C’è una collina, nel mio paese, che si affaccia sul mare; un serpente di asfalto divide la spiaggia rocciosa dai campi e prosegue, giungendo ad un sentiero sterrato, sino alla scogliera. Da qui si può godere del silenzio e degli aliti di vento, talvolta è persino possibile scomparire nella linea blu dell’orizzonte, dove cielo e acqua si sposano e confondono, unendo le proprie anime, una riflesso dell’altra, nella loro infinita disuguaglianza.
Le mani fresche incontrano l’oro delle spighe asciutte, mentre le suole affondano nel manto umido, ancora irrorato di rugiada notturna, intrappolata tra i fili d’erba in germoglio.
Cammino, penso, penso e cammino.
L’occhio si perde nei colori intensi del panorama, un ritaglio di paradiso chiamato casa. Malgrado non mi tenga più legata a sé, né l’anelito sia quello di permanervi fino alla fine del mio tempo, la terra che calpesto nasconde, nel suo buio fecondo, le mie radici più profonde, la propaggine familiare, il bulbo culturale, morale ed etico, qualcosa che nemmeno la distanza può sterpare, almeno non del tutto.
Il profumo pungente della macchia – rosmarino, mirto, elicriso, lentisco, ginepro – si amalgama con la brezza salmastra, madida e densa, il verde diventa indaco, arrotondandosi nel cerchio irregolare del magenta brillante delle bacche aspre, stemperandosi nel bianco dei fiori che volgono le loro corolle verso i raggi caldi ad oriente, terra del mattino.

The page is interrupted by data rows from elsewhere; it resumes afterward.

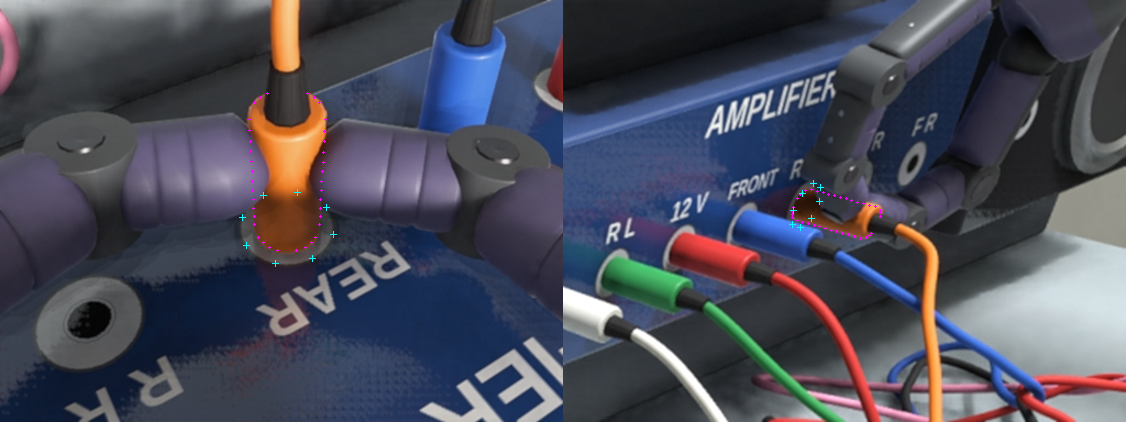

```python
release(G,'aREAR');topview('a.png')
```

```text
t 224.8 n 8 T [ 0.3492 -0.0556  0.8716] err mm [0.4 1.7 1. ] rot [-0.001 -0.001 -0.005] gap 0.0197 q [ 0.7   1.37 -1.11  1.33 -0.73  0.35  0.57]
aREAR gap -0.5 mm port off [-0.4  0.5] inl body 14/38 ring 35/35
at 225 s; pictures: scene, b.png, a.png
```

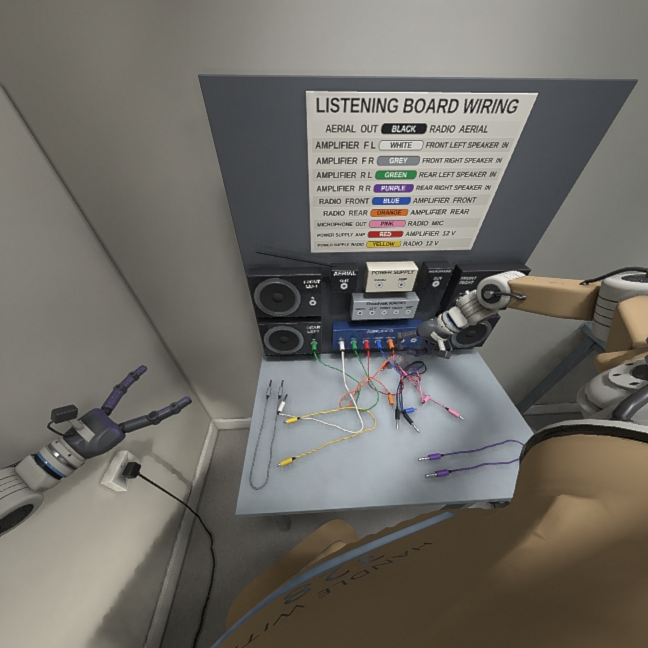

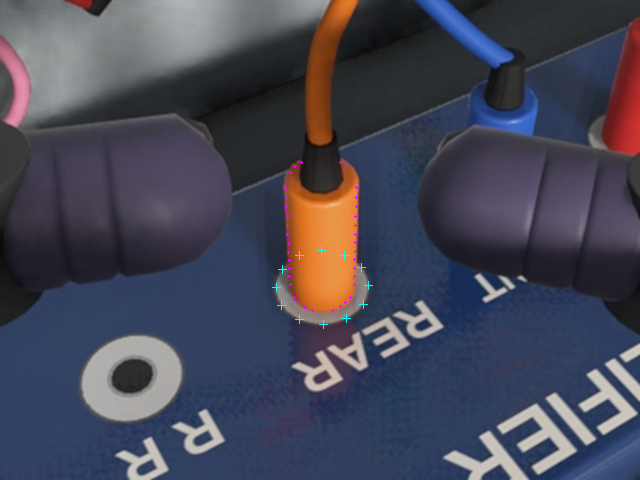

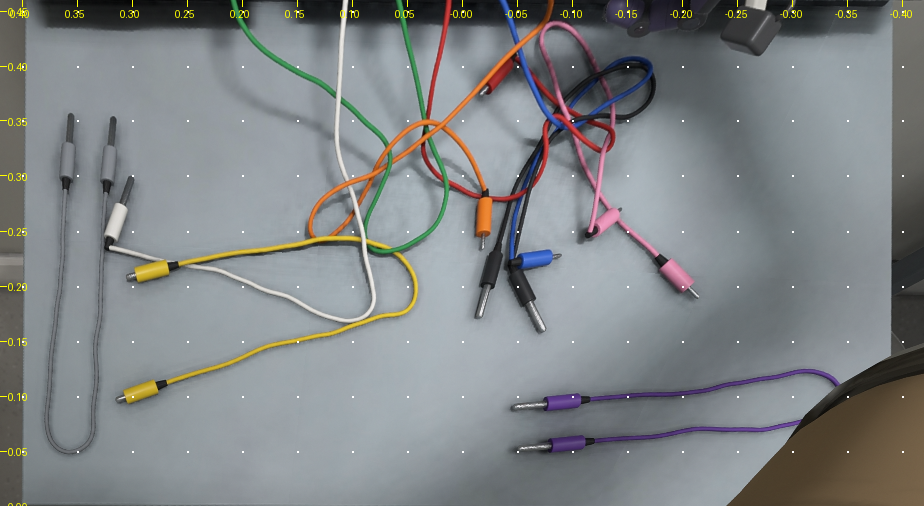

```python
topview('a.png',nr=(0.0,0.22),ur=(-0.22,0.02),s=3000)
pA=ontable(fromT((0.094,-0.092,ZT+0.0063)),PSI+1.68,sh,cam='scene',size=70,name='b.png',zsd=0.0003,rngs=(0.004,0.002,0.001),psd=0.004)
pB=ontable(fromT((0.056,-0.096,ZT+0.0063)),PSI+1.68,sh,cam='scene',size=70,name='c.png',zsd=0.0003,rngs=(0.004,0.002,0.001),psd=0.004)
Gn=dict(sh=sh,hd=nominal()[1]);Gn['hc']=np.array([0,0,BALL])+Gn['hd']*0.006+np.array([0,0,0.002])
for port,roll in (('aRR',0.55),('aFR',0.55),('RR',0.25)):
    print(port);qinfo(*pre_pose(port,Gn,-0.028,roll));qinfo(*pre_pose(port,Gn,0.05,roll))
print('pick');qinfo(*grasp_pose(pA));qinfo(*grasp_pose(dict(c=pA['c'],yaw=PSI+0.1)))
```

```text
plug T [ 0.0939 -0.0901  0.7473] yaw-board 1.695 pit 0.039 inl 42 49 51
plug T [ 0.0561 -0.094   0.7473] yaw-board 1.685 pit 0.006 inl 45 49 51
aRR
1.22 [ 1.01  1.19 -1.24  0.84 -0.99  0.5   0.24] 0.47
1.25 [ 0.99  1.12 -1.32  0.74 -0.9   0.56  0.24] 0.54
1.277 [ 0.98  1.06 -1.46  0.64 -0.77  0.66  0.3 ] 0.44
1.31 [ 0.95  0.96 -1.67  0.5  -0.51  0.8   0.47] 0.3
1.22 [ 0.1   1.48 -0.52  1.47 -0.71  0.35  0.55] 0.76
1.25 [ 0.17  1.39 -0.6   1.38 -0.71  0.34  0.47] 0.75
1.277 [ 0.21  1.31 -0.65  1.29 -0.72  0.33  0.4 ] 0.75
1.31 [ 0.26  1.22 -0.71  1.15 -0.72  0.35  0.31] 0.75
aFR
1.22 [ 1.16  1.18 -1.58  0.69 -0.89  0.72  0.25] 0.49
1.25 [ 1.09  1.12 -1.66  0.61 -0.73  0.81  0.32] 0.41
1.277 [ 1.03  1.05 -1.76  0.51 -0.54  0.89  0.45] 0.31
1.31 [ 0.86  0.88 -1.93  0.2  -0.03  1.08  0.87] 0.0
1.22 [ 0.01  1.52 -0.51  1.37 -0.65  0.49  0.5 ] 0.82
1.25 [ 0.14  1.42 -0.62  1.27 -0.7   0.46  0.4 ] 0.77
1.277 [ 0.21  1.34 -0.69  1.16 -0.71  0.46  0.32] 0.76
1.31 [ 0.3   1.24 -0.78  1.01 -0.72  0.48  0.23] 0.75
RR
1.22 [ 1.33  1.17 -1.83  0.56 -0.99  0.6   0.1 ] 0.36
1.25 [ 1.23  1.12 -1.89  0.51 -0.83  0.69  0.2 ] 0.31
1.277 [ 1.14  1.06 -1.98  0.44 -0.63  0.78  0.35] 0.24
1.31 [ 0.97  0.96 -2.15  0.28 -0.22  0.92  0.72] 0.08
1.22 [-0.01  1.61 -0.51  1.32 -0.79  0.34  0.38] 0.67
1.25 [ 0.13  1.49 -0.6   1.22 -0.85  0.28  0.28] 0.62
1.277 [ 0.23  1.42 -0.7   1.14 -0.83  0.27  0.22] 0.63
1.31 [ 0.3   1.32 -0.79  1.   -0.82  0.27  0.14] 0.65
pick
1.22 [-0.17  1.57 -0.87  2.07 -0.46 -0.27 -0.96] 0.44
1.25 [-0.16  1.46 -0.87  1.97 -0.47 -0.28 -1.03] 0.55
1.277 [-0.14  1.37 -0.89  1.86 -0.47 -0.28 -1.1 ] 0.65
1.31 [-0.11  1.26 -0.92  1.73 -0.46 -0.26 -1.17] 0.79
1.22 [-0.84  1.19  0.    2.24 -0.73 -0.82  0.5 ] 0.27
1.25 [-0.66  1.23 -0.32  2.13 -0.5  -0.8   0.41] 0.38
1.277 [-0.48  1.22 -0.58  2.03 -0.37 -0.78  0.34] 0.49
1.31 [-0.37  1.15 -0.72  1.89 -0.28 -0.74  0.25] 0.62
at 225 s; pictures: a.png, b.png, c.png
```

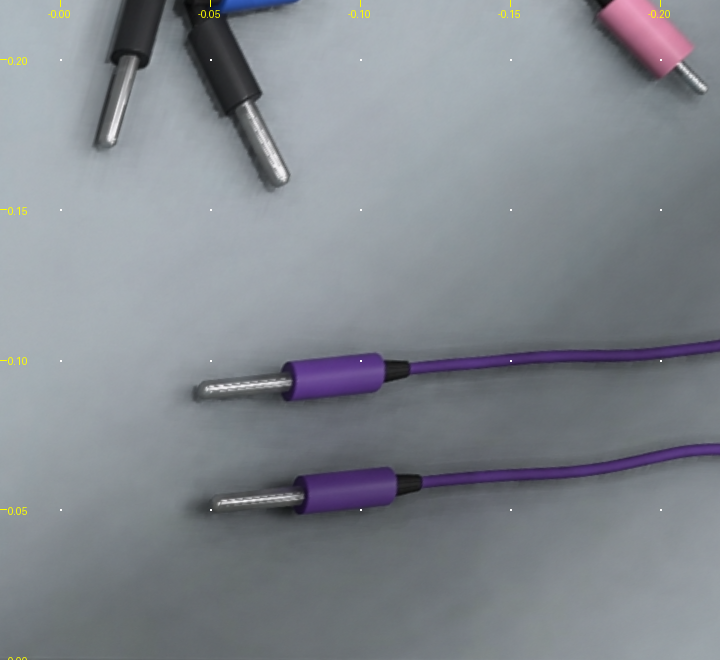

A nord il Golfo abbraccia il Mediterraneo e, poco sopra, scalo visivamente la linea ondulata dei monti che adombra parte della città, poi, ancor più vicino, in questa prospettiva, il brillare eterno delle torce della SARAS, le fiamme rosse e vive che guizzano feroci verso l’aria.
Questa stradina l’ho percorsa di notte, su una macchina che non era la mia, i fanali e la polvere, il tuo sorriso, a cui ho volontariamente rinunciato, ricorda una falce di luna, barbaglio nella volta delle mie distruzioni. La pelle fresca, il pozzo fondo delle iridi appannate dal cristallo, la linea perfetta di mento, collo e clavicola, i capelli folti e scuri, dentro cui inabissare le dita, la leggerezza delle battute impastate all’ironia cinica, una lama di bisturi e nel contempo la dolcezza colata del miele.
Non posso andare avanti così, ottenebrata dalla notte del mio reame di paura. Però devo. E per farlo cammino nella mia isola.
È da poco che sono tornata, ma già penso di dover scappare.
Di cosa pensa e fa la gente, i miei compaesani che ridono di me, in barba alle mie disgrazie recenti, m’interessa poco più di niente. Non capiscono che dietro a gesti avventati, incerti e spesso incomprensibili, si cela un’anima fragile, ferita, ma in grado di sollevare un mondo sulle spalle.
L’apparenza è solo un mantello che ci rende invisibili. Ed è così che voglio essere, impercettibile, instaurando il divario necessario che mi consenta di essere integra, comportandomi come l’olio che rimane sul pelo dell’acqua, senza mai mescolarvisi, forse disgregandosi in mille ed una goccia, se scosso, ma rimanendo comunque uguale a se stesso.